« Chassez le naturel, il revient au galop ».
Après avoir, selon plusieurs accusations et controverses qui lui sont attribuées, tenté de faire passer auprès de l’État un projet lié à la création d’un groupe de patriotes dénommé « Wazalendo » dans la province du Tanganyika, le chef de secte mystico-religieuse Mukungubila se retrouve une nouvelle fois au cœur de vives interrogations. Son nom demeure associé, dans le débat public congolais, aux événements insurrectionnels de 2013, au cours desquels il avait été accusé d’avoir mobilisé et armé certains membres de sa secte dans le cadre d’une entreprise insurrectionnelle.
Ces événements avaient profondément marqué la République démocratique du Congo, particulièrement l’espace katangais, dans un contexte où les discours de conquête et de recomposition politique faisaient craindre une nouvelle déstabilisation de la région. Face à cette situation, les services de sécurité congolais étaient intervenus pour démanteler les réseaux insurrectionnels qui lui étaient attribués, avant que Mukungubila ne quitte le territoire national pour trouver refuge en Afrique du Sud.

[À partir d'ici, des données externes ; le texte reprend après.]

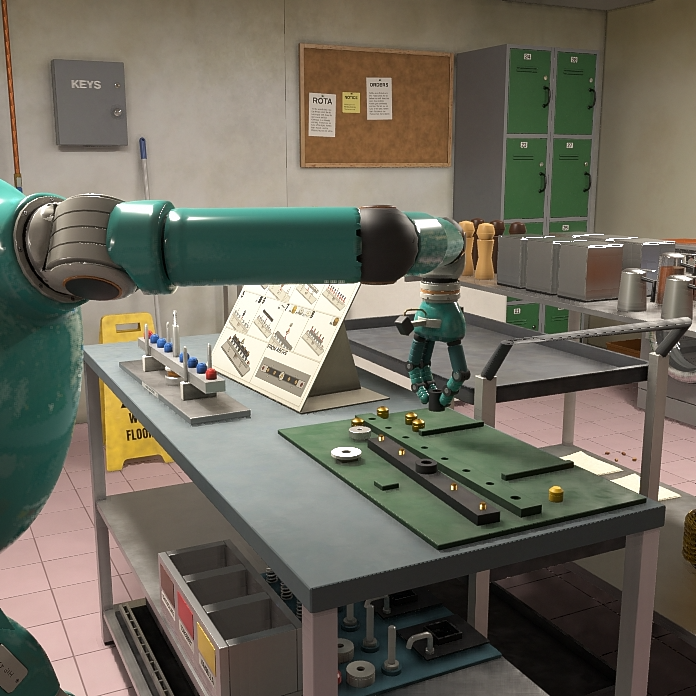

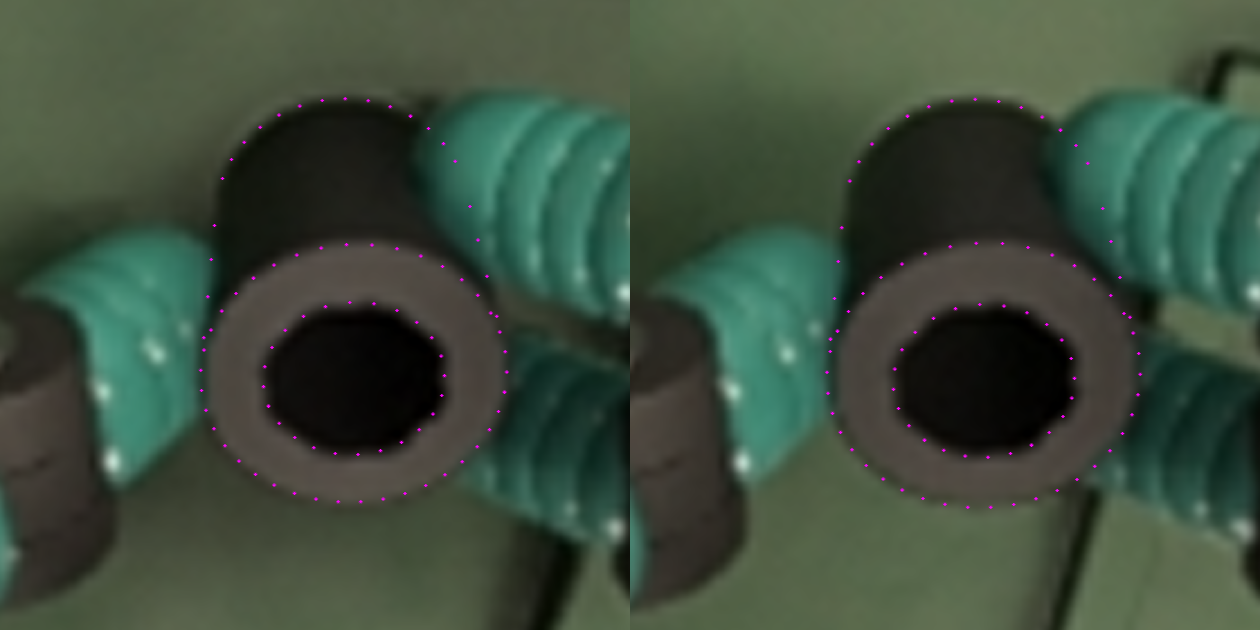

Aujourd’hui, la résurgence de certaines initiatives qui lui sont attribuées dans le Tanganyika soulève de sérieuses préoccupations. Pour ses détracteurs, il s’agirait d’une nouvelle tentative de se dissimuler derrière le phénomène des Wazalendo afin de reconstituer une structure armée susceptible de servir des ambitions politiques ou territoriales pouvant, à terme, nourrir un projet de séparation du Katanga du reste de la République démocratique du Congo. Plus préoccupant encore, le chef de secte Mukungubila se présente, dans certains de ses discours, comme celui qui se proclamerait « roi du Congo » et « gardien de la terre congolaise ».
Une telle posture interpelle nécessairement dans un État régi par une Constitution et des institutions légalement établies. La République démocratique du Congo n’est ni une propriété privée ni un royaume : elle appartient à son peuple et est régie par ses institutions.
Il convient, à cet égard, de rappeler que la défense de l’intégrité territoriale et de la souveraineté nationales relève des institutions de la République, sous l’autorité constitutionnelle du Chef de l’État, Félix-Antoine Tshisekedi Tshilombo. Nul individu ne peut donc, de sa propre initiative, s’autoproclamer gardien exclusif de la terre congolaise ou s’arroger une quelconque souveraineté parallèle.
Une chose doit demeurer au-dessus de toute considération : le Katanga est et demeure une partie intégrante de la République démocratique du Congo. Aucune milice, aucune aventure armée, aucune ambition personnelle et aucune prétention mystico-politique ne peut légitimement remettre en cause l’unité, la souveraineté et l’intégrité territoriale de la République.
L’histoire devrait nous enseigner que les armes, lorsqu’elles sont instrumentalisées à des fins politiques, produisent davantage de souffrances que de solutions. Le Tanganyika, comme l’ensemble du Katanga et de la RDC, mérite la paix, la sécurité, la stabilité et le développement, et non le retour des logiques insurrectionnelles.
Dans ce contexte, toute initiative susceptible d’entretenir la confusion entre engagement citoyen, action communautaire et organisation armée mérite une attention particulière de la part des autorités compétentes et de l’opinion publique.
Chassez le naturel, il revient au galop : lorsqu’un passé marqué par la confrontation armée semble ressurgir sous de nouveaux habits, la vigilance citoyenne et institutionnelle devient plus que jamais nécessaire. Le débat doit cependant rester fondé sur des faits vérifiables, afin d’éviter les accusations gratuites et les amalgames, tout en préservant une exigence essentielle : celle de protéger la paix, l’unité nationale, la souveraineté et l’intégrité territoriale de la République démocratique du Congo.